= Joseph Genualdi =

American violinist

Joseph Genualdi (born 1954) is an American violinist.

==Early life and education==
The son of professional musicians, Genualdi was born in Clinton, Iowa, and grew up in Connecticut. His formal training began at age 11, as a private student of Broadus Erle at Yale University. Three years later he enrolled at The North Carolina School of the Arts studying violin with Vartan Manoogian. Upon graduation, he was admitted to the Curtis Institute of Music where he continued his violin studies with Jascha Brodsky and Ivan Galamian. During his years at Curtis he formed a lifelong friendship with Felix Galimir.He was a fellow of Silliman College at Yale University and the recipient of the Wardwell Fellowship at The Yale School of Music.

==Career==
At age 22 Genualdi won an audition to serve as associate concertmaster of the San Francisco Symphony; it was during this time that he became a founding member and first violinist of the Muir Quartet. Under the aegis of the Wardwell Fellowship at Yale University, the Muir captured international attention by winning first prize in 1980 at Le Concours d'Evian and also the 1981 Walter W. Naumburg Chamber Music Award. Their performance at the White House was featured on national television. With pianist Jean-Philippe Collard, the Muir Quartet (with Genualdi as first violin) won the Grand Prix du Disque for their recording of the César Franck piano quintet.

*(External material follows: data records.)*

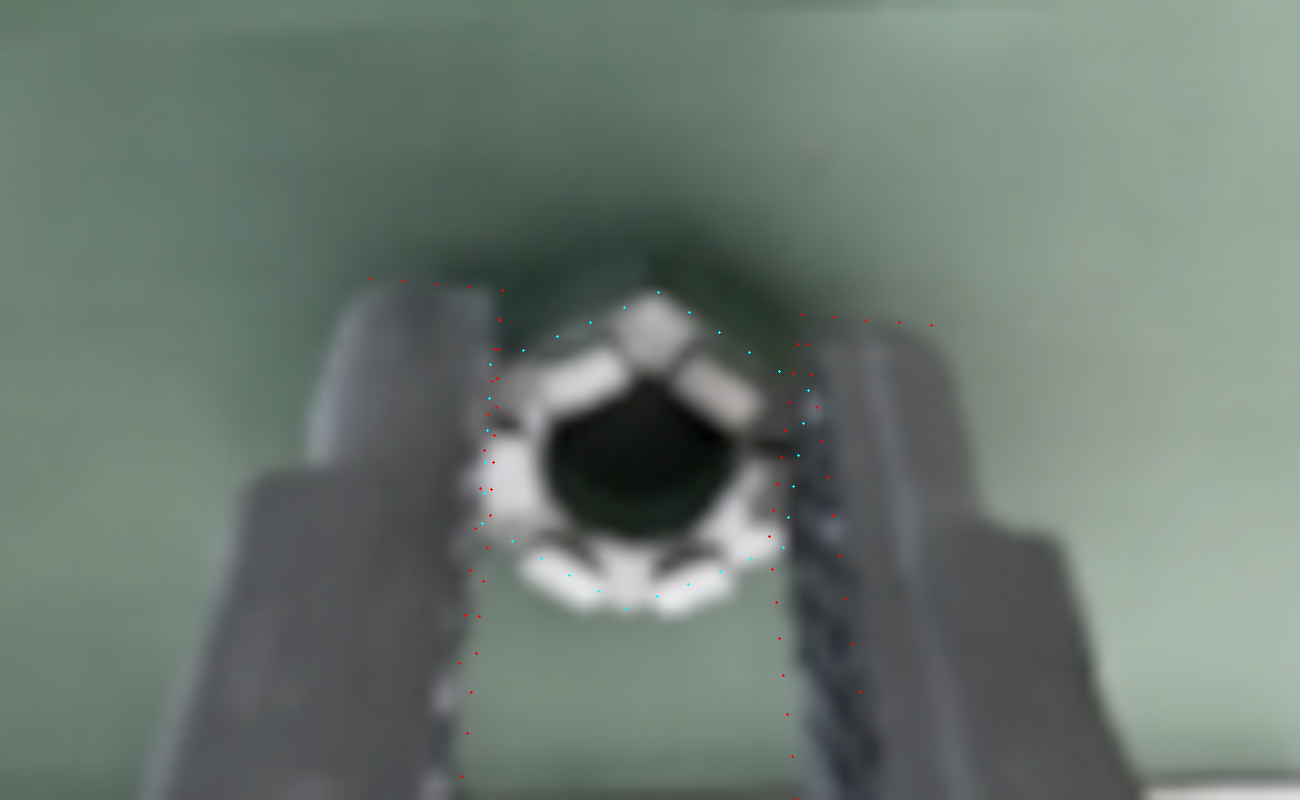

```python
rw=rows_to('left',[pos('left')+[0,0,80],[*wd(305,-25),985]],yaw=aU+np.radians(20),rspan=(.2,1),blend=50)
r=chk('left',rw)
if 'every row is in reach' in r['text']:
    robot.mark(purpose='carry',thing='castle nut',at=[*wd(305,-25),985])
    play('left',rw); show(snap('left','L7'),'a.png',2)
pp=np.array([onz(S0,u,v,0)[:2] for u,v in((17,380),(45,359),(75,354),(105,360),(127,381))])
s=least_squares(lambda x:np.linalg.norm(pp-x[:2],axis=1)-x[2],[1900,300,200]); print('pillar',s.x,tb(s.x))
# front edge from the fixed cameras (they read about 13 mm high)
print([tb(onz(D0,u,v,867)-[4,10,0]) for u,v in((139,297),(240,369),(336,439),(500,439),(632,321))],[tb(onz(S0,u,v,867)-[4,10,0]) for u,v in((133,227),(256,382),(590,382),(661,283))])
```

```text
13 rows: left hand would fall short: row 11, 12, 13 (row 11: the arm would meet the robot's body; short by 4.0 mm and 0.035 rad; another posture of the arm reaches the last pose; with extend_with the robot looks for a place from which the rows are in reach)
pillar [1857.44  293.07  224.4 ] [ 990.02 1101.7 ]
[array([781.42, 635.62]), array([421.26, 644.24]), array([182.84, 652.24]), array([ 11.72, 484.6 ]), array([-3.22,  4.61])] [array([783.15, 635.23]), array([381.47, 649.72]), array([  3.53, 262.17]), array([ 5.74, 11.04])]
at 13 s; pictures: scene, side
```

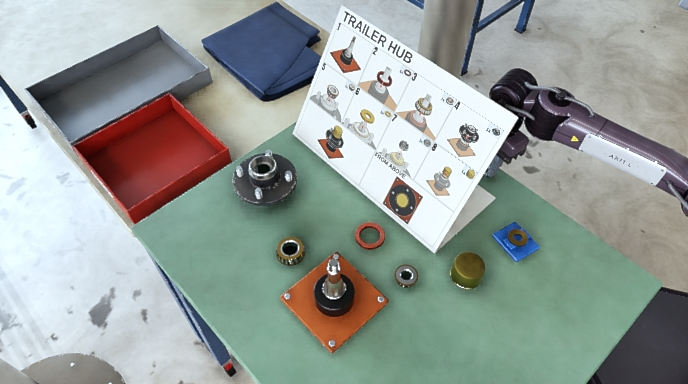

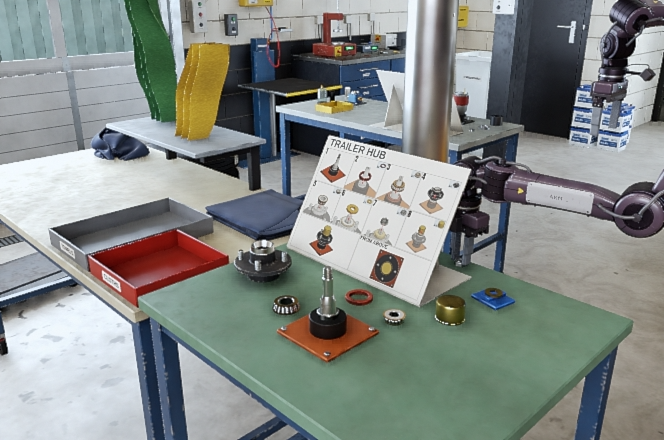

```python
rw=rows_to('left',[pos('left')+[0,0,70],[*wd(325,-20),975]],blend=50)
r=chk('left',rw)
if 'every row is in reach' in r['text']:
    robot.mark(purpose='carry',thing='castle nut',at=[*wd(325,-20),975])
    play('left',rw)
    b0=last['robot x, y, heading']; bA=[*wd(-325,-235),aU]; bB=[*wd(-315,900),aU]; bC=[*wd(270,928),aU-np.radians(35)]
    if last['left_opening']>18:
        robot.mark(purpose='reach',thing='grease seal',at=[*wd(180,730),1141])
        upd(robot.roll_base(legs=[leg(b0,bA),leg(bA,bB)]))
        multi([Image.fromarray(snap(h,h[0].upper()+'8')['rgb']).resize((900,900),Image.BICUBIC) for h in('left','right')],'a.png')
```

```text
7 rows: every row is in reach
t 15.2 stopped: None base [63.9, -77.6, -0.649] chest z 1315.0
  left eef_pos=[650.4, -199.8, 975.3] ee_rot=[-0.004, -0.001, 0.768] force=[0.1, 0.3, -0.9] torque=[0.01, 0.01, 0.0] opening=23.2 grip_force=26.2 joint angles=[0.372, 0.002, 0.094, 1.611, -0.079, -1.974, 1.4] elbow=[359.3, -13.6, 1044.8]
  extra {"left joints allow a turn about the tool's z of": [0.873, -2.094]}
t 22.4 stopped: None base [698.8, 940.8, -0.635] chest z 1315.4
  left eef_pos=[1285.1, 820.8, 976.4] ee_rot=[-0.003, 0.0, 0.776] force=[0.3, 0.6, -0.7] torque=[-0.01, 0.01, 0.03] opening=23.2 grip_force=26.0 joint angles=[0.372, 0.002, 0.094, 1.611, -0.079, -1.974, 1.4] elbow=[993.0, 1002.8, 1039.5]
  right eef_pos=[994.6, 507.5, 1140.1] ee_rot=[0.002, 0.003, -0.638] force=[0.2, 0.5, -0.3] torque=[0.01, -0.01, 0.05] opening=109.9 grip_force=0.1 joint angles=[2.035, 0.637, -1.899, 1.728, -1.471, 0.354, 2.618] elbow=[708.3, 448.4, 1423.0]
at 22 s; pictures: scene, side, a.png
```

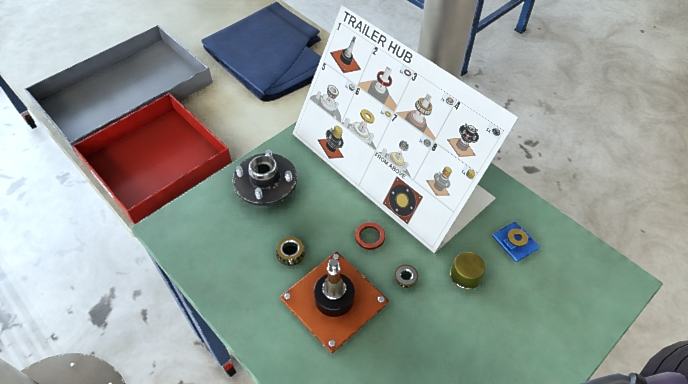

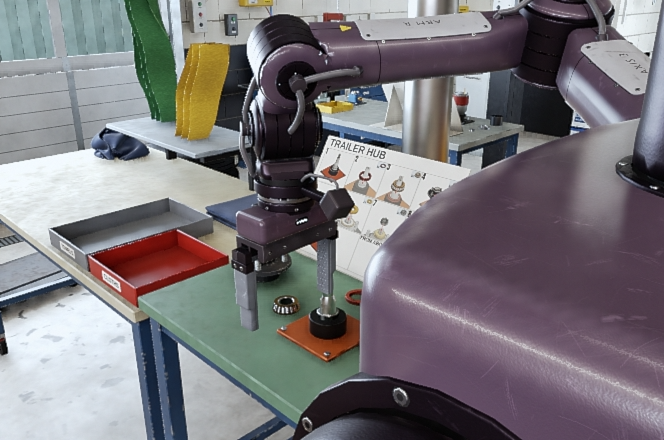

In addition to his participation in the Muir Quartet, Joseph Genualdi has been violinist of the Los Angeles Piano Quartet, a founding member of the Chicago String Quartet, and artistic director for seventeen years of the Chicago Chamber Musicians.

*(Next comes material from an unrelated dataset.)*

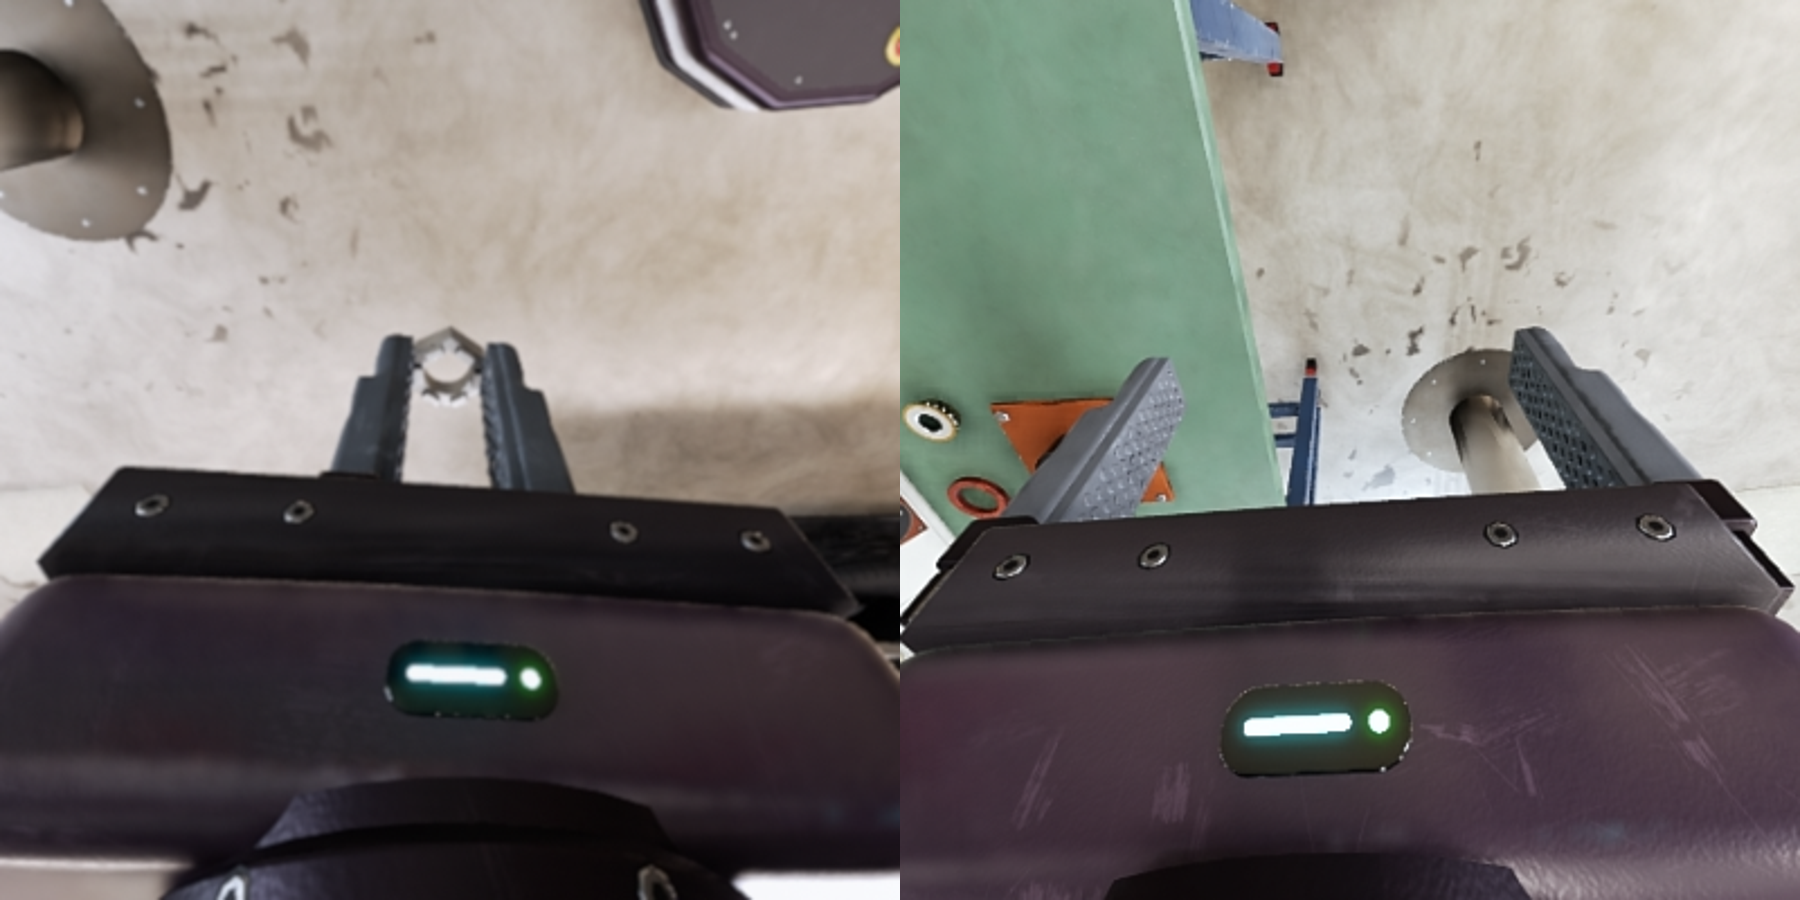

Genualdi has participated in many festivals including Spoleto (Italy), Ravinia, Taos, Affinis (Japan), Kneisel Hall, Euro Arts, Bravo Colorado, Skaneateles, Angel Fire, Nîmes (France), and Cheltenham. But his most enduring affiliation was with the Marlboro Festival and Rudolf Serkin, a guiding influence on his career. His other mentors have included Menahem Pressler, Oscar Shumsky, Raphael Hillyer and Mieczysław Horszowski.

Genualdi has served on the faculties of Yale University, the University of Oregon, DePaul University, California State University—Northridge – The University of North Carolina School of the Arts. He has taught summers at the Taos School of Music, Kneisel Hall, Interharmony (Italy) and the Euro Arts Festival in Leipzig, Germany. He is currently Professor of Violin at the UMKC Conservatory.

A longtime supporter of new music, Joseph Genualdi has worked closely with numerous composers: Richard Wilson, Pierre Boulez, Chen Yi, George Perle, John Harbison, David Del Tredici, Ned Rorem, James Mobberly, William Bolcom, Ellen Taaffe Zwillich, Aaron Jay Kernis, Steven Stucky, Zhou Long, Bernard Rands, John Corigliano, Paul Rudy and Peter Lieberson – among many others. He is featured on thirteen commercially available CDs on such labels as EMI, Musical Heritage Society, Sony Classics, Albany Records, Summit, Cedille Records, Music Masters-Pickwick, and Naxos.

Genualdi, who won first prize in the Hudson Valley Philharmonic International String Competition, continues his career as soloist in frequent concerto performances and duo recitals.
In April 2023 Joseph Genualdi served as a member of the jury for the Josef Hassid International Violin Competition in Tartu, Estonia.